Out-Law News 1 min. read

High Court judge dismisses challenge to Buckinghamshire neighbourhood plan


A High Court judge has dismissed developer Gladman Developments' (GD) challenge to the adoption of a neighbourhood plan for the market town of Winslow in Buckinghamshire.

Aylesbury Vale District Council adopted, or 'made' the Winslow neighbourhood plan (WNP) in September, after 98% of local people participating in a local referendum voted that the plan should be used to help decide planning applications in the area. The WNP designated a settlement boundary, outside which proposals for housing development should only be granted in exceptional circumstances, and allocated five sites to deliver up to 455 homes by 2031.

GD had promoted three sites for housing development in the neighbourhood plan, none of which were eventually chosen by the plan-makers for allocation. All of the sites were outside the settlement boundary that appeared in the adopted plan.

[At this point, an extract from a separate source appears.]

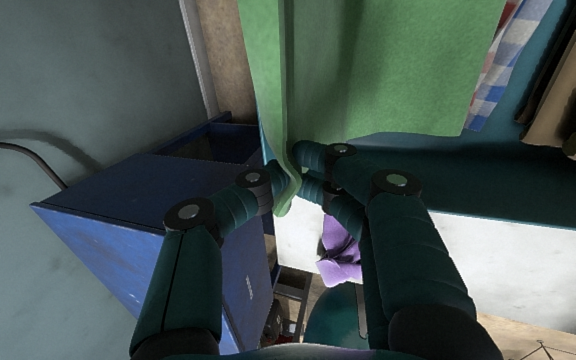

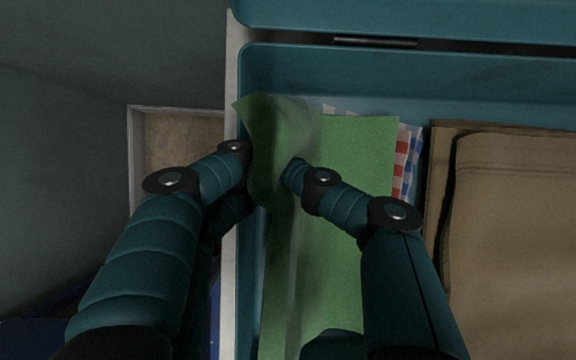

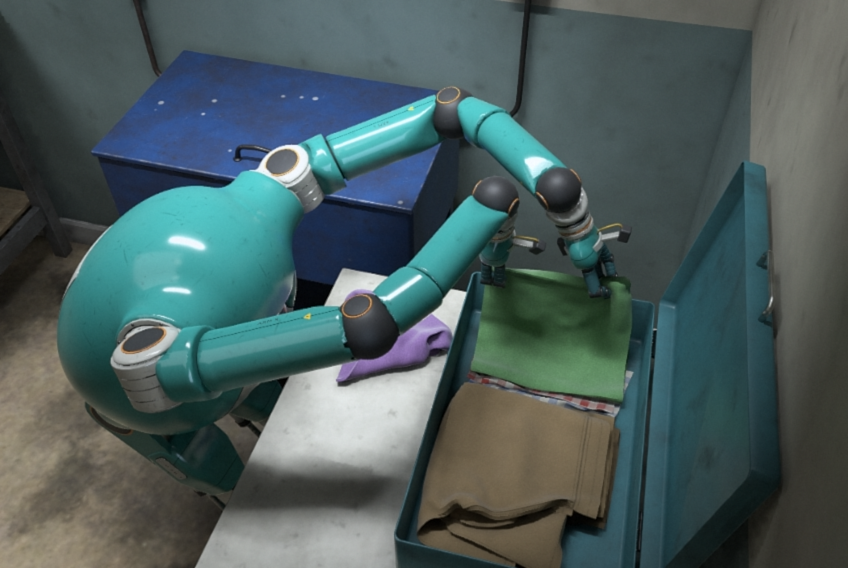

The developer made a claim for a judicial review of the Council's decision to make the WNP. GD argued that the inspector who examined the WNP and recommended it for referendum had made a series of mistakes and that it had been unlawful to proceed to referendum and to make the plan.

The developer claimed that it was not permissible for the neighbourhood plan to set a settlement boundary or to allocate sites for housing because these were strategic matters that should be dealt with in development plans and no development plan was in place in the area.

High Court judge Mr Justice Lewis rejected this argument. "In my judgment, a neighbourhood plan may include policies dealing with the use and development of land for housing, including policies dealing with the location of a proposed number of new dwellings, even where there is at present no development plan document setting out strategic policies for housing," said the judge.

Mr Justice Lewis also rejected GD's claims that the examiner had failed to consider national policy when assessing the adequacy of the site allocations in the WNP. While additional guidance had been released between the preparation of the plan and its examination, the judge found that the examiner himself had "had regard to relevant national policy and guidelines" in considering whether the allocations were appropriate and deliverable.

Contrary to the developer's further claims, Mr Justice Lewis also found that the examiner had been entitled to conclude that an environmental report prepared alongside the WNP satisfied the requirements of European Union law and had given "adequate, intelligible reasons for his recommendations".

"In summary ... the examiner was entitled to recommend that the draft neighbourhood plan should proceed to referendum," concluded the judge. "The Council was entitled to make the neighbourhood plan in the light of the vote in favour of the neighbourhood plan at that referendum. Consequently, the WNP is lawful. This claim for judicial review is therefore dismissed."